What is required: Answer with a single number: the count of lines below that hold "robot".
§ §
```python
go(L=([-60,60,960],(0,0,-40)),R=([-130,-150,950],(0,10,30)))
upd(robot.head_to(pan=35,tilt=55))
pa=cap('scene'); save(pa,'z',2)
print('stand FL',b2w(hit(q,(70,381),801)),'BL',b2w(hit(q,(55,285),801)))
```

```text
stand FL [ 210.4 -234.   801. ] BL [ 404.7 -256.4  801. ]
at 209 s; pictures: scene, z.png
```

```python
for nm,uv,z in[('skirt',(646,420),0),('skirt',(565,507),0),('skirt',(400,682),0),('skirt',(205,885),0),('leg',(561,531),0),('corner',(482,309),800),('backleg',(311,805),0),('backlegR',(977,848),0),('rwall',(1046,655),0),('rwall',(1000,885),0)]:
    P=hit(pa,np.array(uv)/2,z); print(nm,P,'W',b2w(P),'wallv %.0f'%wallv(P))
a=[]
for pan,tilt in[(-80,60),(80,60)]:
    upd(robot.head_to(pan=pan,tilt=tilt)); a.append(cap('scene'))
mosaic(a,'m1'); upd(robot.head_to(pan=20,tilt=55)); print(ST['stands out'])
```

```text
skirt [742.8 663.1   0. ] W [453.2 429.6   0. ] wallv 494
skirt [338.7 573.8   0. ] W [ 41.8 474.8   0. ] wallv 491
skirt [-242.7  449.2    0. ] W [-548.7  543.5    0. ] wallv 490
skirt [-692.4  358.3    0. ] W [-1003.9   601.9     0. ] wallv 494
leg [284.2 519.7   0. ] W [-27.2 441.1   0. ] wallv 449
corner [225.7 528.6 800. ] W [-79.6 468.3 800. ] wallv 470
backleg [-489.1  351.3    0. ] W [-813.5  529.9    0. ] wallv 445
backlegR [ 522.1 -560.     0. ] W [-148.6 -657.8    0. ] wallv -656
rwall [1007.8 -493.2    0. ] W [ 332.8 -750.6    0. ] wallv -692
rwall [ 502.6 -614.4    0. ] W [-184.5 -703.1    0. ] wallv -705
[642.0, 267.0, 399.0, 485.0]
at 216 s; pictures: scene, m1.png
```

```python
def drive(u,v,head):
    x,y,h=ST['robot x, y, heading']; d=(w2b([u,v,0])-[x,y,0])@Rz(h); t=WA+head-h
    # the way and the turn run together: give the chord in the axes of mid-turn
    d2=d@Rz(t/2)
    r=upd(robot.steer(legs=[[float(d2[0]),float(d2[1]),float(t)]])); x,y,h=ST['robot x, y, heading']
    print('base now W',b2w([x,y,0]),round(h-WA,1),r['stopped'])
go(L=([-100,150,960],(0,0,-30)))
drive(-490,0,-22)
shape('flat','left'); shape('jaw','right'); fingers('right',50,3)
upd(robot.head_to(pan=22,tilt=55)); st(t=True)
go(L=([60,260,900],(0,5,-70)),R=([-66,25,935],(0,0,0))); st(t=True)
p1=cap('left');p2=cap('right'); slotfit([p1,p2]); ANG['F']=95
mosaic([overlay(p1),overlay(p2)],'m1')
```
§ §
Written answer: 6